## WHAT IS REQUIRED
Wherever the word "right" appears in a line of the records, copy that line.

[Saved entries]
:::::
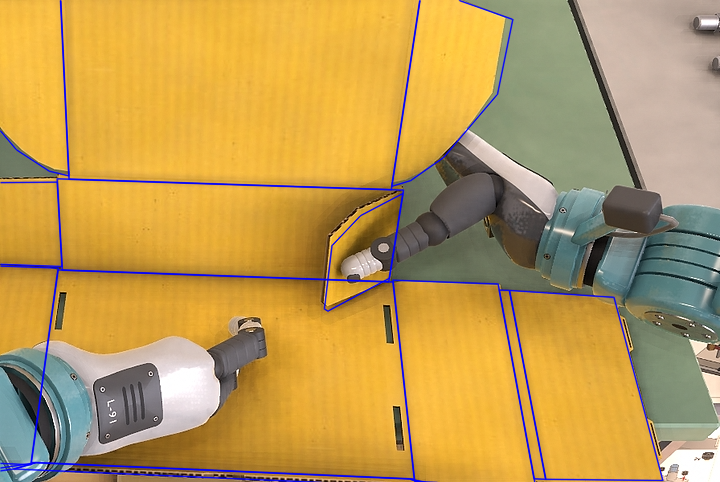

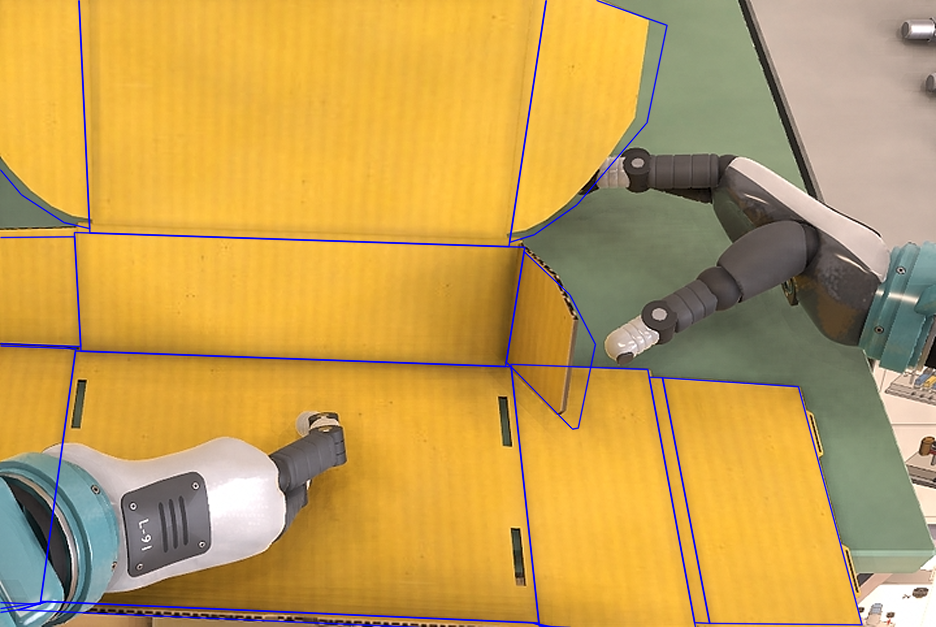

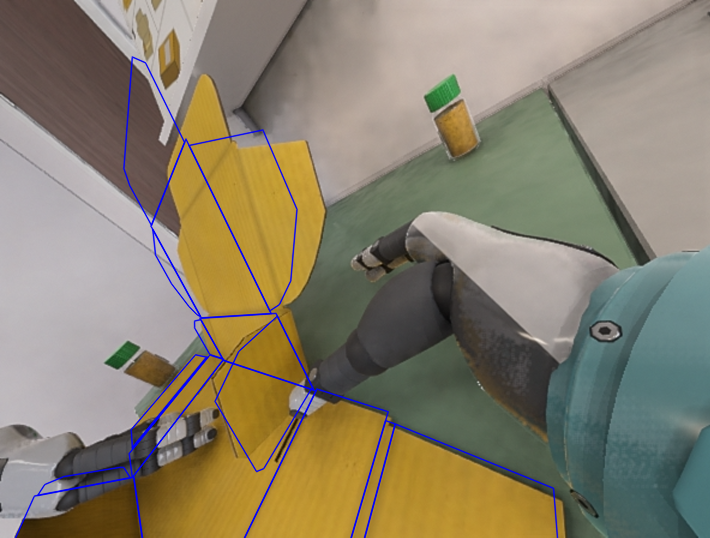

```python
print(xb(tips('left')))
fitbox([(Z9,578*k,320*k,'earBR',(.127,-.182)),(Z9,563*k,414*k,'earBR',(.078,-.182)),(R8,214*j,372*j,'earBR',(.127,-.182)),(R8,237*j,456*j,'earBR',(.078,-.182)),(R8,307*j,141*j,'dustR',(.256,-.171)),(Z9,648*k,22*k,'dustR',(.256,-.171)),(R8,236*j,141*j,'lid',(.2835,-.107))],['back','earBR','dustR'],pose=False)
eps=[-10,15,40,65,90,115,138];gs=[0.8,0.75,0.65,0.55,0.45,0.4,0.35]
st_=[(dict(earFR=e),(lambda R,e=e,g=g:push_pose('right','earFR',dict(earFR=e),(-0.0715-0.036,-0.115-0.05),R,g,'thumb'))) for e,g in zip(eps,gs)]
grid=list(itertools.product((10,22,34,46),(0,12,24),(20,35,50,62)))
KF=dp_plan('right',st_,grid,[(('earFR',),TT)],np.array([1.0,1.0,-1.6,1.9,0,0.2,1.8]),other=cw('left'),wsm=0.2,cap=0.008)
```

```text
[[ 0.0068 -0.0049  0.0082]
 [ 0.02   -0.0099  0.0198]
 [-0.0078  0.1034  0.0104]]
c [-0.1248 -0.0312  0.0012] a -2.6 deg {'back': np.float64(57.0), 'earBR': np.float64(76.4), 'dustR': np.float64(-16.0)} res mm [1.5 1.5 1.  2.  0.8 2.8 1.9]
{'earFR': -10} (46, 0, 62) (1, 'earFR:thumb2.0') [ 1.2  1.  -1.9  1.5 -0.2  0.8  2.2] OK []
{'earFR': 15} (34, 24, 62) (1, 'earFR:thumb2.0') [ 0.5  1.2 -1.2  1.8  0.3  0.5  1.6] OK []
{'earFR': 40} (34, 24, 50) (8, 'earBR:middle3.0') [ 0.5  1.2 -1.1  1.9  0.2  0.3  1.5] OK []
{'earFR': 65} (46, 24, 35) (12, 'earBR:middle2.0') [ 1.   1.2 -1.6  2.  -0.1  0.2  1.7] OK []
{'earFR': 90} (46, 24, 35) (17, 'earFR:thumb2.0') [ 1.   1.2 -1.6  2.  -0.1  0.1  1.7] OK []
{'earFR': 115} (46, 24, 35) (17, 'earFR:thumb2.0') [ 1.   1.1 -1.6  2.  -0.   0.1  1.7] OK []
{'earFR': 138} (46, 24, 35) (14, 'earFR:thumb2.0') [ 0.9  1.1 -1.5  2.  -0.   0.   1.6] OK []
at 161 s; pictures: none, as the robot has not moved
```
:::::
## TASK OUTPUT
st_=[(dict(earFR=e),(lambda R,e=e,g=g:push_pose('right','earFR',dict(earFR=e),(-0.0715-0.036,-0.115-0.05),R,g,'thumb'))) for e,g in zip(eps,gs)]
KF=dp_plan('right',st_,grid,[(('earFR',),TT)],np.array([1.0,1.0,-1.6,1.9,0,0.2,1.8]),other=cw('left'),wsm=0.2,cap=0.008)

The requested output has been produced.